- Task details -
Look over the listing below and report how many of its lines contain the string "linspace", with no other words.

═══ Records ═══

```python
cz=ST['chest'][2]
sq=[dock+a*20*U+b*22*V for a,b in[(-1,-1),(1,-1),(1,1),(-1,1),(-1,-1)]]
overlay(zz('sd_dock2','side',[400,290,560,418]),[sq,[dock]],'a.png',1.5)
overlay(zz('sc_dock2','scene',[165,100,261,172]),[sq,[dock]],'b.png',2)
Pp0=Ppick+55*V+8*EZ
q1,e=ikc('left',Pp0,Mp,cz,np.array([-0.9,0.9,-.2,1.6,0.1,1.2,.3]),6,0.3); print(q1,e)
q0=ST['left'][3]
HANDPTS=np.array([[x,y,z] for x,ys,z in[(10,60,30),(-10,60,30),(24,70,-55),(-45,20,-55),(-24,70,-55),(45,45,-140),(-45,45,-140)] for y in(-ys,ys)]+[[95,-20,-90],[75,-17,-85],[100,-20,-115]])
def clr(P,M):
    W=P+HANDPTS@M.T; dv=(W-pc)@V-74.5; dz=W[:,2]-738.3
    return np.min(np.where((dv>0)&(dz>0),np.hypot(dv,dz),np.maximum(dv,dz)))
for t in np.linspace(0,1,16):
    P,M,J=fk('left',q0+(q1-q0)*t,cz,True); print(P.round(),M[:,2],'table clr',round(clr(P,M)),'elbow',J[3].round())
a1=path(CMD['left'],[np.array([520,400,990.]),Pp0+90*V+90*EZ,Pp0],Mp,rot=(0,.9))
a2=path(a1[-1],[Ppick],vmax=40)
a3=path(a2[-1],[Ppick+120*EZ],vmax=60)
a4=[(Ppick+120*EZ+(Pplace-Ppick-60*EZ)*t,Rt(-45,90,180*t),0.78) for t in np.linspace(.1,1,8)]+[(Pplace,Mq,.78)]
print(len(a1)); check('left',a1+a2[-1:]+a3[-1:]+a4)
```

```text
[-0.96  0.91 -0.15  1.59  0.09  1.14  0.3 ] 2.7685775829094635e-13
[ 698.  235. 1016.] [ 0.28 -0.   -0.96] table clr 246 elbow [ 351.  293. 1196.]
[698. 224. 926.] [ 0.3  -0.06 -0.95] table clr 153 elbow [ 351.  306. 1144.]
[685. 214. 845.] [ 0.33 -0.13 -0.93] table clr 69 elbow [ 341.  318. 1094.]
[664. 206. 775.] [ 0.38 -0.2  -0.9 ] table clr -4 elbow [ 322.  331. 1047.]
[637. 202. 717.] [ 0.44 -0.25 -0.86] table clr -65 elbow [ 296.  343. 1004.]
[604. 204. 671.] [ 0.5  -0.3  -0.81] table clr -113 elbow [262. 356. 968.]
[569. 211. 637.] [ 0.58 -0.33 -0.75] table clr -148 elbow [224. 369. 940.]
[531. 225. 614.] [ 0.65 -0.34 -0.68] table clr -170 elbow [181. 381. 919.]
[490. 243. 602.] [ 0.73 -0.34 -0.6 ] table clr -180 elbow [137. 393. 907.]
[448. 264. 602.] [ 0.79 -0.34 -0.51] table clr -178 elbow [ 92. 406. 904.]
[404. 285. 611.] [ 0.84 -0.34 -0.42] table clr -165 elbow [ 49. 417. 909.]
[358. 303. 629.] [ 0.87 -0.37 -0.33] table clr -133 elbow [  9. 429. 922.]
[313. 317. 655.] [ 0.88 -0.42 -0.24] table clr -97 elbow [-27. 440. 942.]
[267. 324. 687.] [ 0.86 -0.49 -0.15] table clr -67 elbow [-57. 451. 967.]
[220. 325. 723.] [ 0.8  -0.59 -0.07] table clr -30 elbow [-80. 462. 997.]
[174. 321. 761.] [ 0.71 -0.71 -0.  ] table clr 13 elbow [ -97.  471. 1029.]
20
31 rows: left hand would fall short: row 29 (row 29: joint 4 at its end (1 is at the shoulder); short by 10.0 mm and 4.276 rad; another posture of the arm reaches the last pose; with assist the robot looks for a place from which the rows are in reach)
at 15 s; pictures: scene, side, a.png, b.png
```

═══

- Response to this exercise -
2